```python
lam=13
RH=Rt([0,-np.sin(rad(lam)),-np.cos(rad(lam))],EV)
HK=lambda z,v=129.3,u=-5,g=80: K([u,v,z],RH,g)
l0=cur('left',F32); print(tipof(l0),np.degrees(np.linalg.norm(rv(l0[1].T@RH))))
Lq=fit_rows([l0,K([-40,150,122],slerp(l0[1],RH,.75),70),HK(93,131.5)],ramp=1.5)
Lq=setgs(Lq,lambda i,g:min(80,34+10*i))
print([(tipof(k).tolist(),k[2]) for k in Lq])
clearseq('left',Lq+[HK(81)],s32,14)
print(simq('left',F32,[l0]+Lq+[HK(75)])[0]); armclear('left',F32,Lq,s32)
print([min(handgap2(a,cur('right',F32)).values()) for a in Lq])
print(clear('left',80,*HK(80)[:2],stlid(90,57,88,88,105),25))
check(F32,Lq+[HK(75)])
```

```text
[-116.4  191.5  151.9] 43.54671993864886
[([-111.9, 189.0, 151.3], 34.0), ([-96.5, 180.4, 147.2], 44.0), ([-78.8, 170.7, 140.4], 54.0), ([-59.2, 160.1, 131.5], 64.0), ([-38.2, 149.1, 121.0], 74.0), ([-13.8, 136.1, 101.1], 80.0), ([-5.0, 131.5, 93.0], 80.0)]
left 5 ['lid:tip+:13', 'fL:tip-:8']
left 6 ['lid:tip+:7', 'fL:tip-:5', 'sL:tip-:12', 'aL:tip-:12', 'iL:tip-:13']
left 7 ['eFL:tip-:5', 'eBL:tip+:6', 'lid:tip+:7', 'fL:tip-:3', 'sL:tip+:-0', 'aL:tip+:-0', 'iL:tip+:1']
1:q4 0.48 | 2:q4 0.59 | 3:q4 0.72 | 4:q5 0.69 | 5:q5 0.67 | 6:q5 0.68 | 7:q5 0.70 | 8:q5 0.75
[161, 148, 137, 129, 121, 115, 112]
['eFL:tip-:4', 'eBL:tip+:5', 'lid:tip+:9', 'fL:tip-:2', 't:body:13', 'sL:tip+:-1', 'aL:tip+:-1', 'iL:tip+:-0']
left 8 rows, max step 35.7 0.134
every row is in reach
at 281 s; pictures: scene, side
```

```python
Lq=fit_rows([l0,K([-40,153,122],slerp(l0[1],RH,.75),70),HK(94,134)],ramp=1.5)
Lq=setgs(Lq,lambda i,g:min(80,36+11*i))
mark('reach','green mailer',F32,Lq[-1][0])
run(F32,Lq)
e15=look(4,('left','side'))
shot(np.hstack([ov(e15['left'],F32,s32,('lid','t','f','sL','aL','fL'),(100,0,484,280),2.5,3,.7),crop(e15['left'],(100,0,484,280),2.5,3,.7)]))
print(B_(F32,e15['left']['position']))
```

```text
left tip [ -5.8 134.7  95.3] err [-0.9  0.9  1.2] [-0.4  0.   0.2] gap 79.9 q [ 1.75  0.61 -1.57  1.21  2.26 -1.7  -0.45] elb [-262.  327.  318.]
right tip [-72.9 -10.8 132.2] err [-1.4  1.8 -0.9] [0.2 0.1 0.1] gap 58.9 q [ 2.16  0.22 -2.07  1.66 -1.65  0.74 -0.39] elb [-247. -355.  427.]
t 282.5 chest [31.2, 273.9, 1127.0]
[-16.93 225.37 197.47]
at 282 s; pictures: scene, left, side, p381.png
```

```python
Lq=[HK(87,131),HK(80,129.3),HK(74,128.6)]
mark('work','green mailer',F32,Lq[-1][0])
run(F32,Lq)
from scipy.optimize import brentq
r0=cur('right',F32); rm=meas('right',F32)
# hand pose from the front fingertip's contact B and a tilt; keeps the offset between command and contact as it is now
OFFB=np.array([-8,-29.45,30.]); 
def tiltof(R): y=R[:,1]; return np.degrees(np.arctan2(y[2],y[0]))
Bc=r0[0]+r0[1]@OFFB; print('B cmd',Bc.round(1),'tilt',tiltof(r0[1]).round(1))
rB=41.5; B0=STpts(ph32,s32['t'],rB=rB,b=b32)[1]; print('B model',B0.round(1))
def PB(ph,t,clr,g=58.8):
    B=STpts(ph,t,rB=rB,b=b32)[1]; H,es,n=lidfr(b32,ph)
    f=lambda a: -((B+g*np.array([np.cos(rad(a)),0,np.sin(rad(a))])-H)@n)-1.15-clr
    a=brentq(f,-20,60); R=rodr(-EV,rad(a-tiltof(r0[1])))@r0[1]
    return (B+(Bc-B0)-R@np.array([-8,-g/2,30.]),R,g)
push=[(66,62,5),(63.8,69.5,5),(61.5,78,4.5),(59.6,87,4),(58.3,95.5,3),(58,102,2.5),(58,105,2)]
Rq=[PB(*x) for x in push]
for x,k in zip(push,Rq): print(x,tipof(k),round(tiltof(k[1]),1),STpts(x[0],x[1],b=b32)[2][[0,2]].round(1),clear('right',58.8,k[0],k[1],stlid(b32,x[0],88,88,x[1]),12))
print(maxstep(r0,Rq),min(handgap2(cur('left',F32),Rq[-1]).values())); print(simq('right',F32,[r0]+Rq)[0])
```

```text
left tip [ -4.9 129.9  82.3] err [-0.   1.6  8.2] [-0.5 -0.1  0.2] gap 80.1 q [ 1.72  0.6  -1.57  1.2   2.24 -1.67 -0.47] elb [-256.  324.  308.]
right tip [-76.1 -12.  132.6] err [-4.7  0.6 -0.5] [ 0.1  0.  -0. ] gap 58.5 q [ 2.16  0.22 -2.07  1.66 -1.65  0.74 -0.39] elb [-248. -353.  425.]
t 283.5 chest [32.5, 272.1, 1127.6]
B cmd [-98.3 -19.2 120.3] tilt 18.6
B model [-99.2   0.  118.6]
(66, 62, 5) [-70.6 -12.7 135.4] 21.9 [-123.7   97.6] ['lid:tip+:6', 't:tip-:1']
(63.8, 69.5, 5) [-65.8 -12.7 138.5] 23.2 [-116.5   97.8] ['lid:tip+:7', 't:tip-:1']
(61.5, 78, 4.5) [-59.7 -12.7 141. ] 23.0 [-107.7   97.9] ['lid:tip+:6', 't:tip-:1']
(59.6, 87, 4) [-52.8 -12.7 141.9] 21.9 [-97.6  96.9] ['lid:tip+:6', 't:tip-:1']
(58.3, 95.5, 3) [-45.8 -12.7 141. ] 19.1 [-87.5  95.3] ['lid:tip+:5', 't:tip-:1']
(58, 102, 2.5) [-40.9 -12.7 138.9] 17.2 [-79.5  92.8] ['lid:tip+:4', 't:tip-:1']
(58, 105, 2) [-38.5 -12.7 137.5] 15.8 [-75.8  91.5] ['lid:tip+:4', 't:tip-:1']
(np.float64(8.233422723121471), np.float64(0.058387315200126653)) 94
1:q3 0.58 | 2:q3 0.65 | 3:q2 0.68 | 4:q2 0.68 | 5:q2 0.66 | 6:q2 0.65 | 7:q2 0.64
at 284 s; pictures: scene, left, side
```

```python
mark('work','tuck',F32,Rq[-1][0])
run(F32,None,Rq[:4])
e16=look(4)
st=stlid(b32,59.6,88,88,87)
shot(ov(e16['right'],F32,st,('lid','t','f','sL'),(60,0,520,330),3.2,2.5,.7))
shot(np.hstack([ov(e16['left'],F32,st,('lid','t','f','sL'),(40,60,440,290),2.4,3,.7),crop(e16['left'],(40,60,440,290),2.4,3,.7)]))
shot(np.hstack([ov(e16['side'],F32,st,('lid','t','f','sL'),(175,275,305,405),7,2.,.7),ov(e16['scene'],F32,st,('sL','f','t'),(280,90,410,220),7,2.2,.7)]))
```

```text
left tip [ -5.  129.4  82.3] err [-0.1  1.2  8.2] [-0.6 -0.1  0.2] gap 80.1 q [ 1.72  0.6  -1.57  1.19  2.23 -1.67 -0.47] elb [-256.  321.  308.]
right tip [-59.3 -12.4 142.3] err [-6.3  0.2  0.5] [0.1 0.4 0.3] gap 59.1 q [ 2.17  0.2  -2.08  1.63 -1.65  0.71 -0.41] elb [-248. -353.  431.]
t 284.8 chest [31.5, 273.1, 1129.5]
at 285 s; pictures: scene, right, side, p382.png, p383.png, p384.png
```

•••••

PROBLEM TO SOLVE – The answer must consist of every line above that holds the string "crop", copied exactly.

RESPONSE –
shot(np.hstack([ov(e15['left'],F32,s32,('lid','t','f','sL','aL','fL'),(100,0,484,280),2.5,3,.7),crop(e15['left'],(100,0,484,280),2.5,3,.7)]))
shot(np.hstack([ov(e16['left'],F32,st,('lid','t','f','sL'),(40,60,440,290),2.4,3,.7),crop(e16['left'],(40,60,440,290),2.4,3,.7)]))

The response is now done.